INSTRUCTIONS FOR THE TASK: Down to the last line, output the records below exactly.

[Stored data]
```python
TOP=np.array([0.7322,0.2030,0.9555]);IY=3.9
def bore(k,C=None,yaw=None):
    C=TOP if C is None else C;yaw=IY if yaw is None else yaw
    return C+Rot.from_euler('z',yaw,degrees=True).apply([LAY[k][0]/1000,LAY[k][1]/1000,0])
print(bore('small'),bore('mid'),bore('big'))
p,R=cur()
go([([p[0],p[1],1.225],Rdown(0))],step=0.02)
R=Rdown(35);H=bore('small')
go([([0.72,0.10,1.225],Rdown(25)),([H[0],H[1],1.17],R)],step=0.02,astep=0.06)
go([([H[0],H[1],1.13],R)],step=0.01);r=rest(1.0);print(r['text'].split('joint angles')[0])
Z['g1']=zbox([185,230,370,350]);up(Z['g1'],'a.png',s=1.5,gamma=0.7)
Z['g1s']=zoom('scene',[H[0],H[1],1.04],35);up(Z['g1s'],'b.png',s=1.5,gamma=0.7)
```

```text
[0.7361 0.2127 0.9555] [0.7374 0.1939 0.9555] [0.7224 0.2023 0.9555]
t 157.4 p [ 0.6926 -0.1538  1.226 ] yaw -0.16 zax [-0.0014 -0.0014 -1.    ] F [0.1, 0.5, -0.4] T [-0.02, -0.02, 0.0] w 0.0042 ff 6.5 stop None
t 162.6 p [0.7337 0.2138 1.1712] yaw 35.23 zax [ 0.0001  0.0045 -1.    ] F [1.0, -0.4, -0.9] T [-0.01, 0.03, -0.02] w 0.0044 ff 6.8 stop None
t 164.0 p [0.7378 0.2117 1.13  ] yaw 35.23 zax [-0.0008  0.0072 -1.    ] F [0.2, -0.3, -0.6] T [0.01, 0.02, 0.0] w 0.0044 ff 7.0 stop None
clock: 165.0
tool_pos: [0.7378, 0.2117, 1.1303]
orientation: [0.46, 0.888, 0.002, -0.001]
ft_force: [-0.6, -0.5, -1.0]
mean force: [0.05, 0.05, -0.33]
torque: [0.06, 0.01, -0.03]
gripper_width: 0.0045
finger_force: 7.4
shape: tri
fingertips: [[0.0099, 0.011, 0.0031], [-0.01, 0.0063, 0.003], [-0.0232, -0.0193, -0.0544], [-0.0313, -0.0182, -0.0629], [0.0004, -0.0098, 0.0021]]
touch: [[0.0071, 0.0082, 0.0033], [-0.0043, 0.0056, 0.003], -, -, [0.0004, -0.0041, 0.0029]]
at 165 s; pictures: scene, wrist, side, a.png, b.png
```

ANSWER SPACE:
```python
TOP=np.array([0.7322,0.2030,0.9555]);IY=3.9
def bore(k,C=None,yaw=None):
    C=TOP if C is None else C;yaw=IY if yaw is None else yaw
    return C+Rot.from_euler('z',yaw,degrees=True).apply([LAY[k][0]/1000,LAY[k][1]/1000,0])
print(bore('small'),bore('mid'),bore('big'))
p,R=cur()
go([([p[0],p[1],1.225],Rdown(0))],step=0.02)
R=Rdown(35);H=bore('small')
go([([0.72,0.10,1.225],Rdown(25)),([H[0],H[1],1.17],R)],step=0.02,astep=0.06)
go([([H[0],H[1],1.13],R)],step=0.01);r=rest(1.0);print(r['text'].split('joint angles')[0])
Z['g1']=zbox([185,230,370,350]);up(Z['g1'],'a.png',s=1.5,gamma=0.7)
Z['g1s']=zoom('scene',[H[0],H[1],1.04],35);up(Z['g1s'],'b.png',s=1.5,gamma=0.7)
```

```text
[0.7361 0.2127 0.9555] [0.7374 0.1939 0.9555] [0.7224 0.2023 0.9555]
t 157.4 p [ 0.6926 -0.1538  1.226 ] yaw -0.16 zax [-0.0014 -0.0014 -1.    ] F [0.1, 0.5, -0.4] T [-0.02, -0.02, 0.0] w 0.0042 ff 6.5 stop None
t 162.6 p [0.7337 0.2138 1.1712] yaw 35.23 zax [ 0.0001  0.0045 -1.    ] F [1.0, -0.4, -0.9] T [-0.01, 0.03, -0.02] w 0.0044 ff 6.8 stop None
t 164.0 p [0.7378 0.2117 1.13  ] yaw 35.23 zax [-0.0008  0.0072 -1.    ] F [0.2, -0.3, -0.6] T [0.01, 0.02, 0.0] w 0.0044 ff 7.0 stop None
clock: 165.0
tool_pos: [0.7378, 0.2117, 1.1303]
orientation: [0.46, 0.888, 0.002, -0.001]
ft_force: [-0.6, -0.5, -1.0]
mean force: [0.05, 0.05, -0.33]
torque: [0.06, 0.01, -0.03]
gripper_width: 0.0045
finger_force: 7.4
shape: tri
fingertips: [[0.0099, 0.011, 0.0031], [-0.01, 0.0063, 0.003], [-0.0232, -0.0193, -0.0544], [-0.0313, -0.0182, -0.0629], [0.0004, -0.0098, 0.0021]]
touch: [[0.0071, 0.0082, 0.0033], [-0.0043, 0.0056, 0.003], -, -, [0.0004, -0.0041, 0.0029]]
at 165 s; pictures: scene, wrist, side, a.png, b.png
```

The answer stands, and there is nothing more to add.